Claiming the identity of a runner gives me the most intense case of impostor syndrome; it has always felt just out of reach. Runners are fast. They aren’t asthmatics who struggle through a nine-minute mile. Runners strength train. Runners compete at the collegiate level. Runners run every day. I am not a runner, but I do run. And this weekend I take another step, or rather 40,000-some steps, toward claiming the identity of a runner. So, happy marathon weekend to all the runners out there, and to those of us who run.
Erin Timmers, Le Sueur, Minn.
MINNEAPOLIS MAYORAL RACE
Hampton takes a win-win approach
I appreciated Eric Roper’s profile of Jazz Hampton, my first choice for Minneapolis mayor (“Jazz Hampton wants to be a City Hall bridge builder,” StarTribune.com, Oct. 1).

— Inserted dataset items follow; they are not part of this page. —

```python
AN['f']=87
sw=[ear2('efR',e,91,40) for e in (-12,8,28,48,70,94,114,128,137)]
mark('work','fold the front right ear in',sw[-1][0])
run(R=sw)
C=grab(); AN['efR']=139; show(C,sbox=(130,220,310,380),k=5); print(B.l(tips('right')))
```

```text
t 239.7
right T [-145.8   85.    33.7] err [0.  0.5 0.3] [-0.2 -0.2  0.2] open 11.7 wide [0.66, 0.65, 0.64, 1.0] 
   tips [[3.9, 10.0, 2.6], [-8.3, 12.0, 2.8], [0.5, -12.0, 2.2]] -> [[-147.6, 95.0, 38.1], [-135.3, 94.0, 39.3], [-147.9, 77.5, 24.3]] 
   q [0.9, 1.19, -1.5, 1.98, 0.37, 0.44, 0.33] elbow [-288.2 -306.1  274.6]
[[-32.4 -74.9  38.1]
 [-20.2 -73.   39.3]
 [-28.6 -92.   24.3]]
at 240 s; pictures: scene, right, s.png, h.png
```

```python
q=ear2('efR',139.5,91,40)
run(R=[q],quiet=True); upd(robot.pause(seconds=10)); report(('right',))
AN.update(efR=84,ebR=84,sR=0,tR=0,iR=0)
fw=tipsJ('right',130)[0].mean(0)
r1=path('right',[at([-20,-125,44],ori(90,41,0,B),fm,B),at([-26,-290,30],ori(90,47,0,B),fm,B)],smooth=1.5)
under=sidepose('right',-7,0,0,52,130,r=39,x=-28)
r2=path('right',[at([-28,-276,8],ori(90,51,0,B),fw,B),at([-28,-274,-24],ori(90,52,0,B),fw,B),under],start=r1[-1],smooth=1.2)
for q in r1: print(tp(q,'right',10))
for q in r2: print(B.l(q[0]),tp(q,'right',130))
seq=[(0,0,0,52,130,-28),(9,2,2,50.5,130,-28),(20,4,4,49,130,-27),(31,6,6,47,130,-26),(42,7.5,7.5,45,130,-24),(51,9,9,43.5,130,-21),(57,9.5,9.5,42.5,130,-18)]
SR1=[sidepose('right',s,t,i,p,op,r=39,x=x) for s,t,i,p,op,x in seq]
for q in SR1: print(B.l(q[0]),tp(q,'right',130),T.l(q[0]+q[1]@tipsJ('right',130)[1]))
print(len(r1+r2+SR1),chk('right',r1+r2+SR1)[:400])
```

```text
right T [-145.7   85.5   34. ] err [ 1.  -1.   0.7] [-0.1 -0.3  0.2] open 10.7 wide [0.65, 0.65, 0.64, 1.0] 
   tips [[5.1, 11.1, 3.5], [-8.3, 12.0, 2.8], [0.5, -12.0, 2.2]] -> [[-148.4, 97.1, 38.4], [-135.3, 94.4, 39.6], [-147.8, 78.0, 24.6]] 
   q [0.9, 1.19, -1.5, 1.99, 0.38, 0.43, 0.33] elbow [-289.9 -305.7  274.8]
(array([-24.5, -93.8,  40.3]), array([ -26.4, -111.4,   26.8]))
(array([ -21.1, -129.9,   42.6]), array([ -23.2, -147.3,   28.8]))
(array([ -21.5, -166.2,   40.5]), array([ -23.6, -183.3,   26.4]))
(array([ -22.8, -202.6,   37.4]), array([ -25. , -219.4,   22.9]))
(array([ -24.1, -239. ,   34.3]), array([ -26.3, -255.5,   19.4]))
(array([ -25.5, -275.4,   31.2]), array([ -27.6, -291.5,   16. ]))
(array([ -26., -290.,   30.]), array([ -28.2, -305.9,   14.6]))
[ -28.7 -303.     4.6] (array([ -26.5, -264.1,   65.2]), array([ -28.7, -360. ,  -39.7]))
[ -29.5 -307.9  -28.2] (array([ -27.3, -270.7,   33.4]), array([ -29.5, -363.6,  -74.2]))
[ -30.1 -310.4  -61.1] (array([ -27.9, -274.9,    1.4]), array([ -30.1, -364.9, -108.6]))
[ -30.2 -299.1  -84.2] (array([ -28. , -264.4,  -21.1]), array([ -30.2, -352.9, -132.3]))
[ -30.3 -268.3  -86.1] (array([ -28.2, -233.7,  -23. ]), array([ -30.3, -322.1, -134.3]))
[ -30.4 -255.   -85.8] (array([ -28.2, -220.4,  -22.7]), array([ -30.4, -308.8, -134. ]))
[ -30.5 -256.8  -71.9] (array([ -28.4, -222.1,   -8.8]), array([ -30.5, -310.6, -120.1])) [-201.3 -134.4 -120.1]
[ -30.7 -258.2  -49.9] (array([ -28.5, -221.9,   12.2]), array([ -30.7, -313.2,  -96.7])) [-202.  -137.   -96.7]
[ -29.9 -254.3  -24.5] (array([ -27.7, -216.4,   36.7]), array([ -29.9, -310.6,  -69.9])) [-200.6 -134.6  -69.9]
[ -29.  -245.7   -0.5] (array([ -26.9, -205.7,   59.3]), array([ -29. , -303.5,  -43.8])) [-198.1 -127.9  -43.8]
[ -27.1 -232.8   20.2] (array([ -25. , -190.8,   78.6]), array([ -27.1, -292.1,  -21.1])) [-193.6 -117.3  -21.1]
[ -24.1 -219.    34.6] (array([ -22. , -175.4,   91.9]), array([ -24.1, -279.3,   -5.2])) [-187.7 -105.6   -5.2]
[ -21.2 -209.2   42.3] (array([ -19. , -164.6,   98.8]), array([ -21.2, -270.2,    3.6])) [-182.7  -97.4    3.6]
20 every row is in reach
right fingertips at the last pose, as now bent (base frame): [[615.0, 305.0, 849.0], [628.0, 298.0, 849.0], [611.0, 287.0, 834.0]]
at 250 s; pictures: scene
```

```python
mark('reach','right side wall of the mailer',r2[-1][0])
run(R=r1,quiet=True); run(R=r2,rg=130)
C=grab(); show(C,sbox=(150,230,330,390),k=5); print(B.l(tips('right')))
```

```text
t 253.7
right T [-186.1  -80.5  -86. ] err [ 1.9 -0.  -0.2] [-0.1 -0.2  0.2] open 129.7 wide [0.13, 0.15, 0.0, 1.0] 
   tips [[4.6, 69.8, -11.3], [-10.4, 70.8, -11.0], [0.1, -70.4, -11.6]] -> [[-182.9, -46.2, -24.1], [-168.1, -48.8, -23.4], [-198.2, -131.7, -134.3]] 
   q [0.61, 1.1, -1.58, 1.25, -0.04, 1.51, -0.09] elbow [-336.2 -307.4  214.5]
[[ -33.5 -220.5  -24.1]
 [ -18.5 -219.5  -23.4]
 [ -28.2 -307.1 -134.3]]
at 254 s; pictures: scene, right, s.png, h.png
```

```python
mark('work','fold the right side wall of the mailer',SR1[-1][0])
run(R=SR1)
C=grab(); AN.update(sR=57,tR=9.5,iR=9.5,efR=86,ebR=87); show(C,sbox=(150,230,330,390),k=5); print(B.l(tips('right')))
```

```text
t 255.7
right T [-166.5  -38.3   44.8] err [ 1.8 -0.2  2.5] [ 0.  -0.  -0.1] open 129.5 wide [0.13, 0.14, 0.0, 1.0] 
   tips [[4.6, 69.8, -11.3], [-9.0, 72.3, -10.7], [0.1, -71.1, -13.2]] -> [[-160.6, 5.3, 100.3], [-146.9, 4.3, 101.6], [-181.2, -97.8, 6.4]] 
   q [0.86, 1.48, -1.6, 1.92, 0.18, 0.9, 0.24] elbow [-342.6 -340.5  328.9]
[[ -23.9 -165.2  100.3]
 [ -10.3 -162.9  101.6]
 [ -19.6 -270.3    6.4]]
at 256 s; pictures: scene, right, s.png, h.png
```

One comment: It should not be newsworthy that Hampton believes “he can find some amicable path between warring factions at City Hall.” The reality is, each faction has a big enough constituency that none of us can expect the side we disagree with to just go away. Under circumstances like these, forging compromises is what a good mayor does.
I co-hosted a meet-and-greet for Hampton last month. There were guests whose beliefs fall on either side of that factional divide. It was nonetheless friendly, with the candidate speaking credibly to everyone in the room. It gave me hope that a Mayor Hampton could build the consensus we’ve been lacking.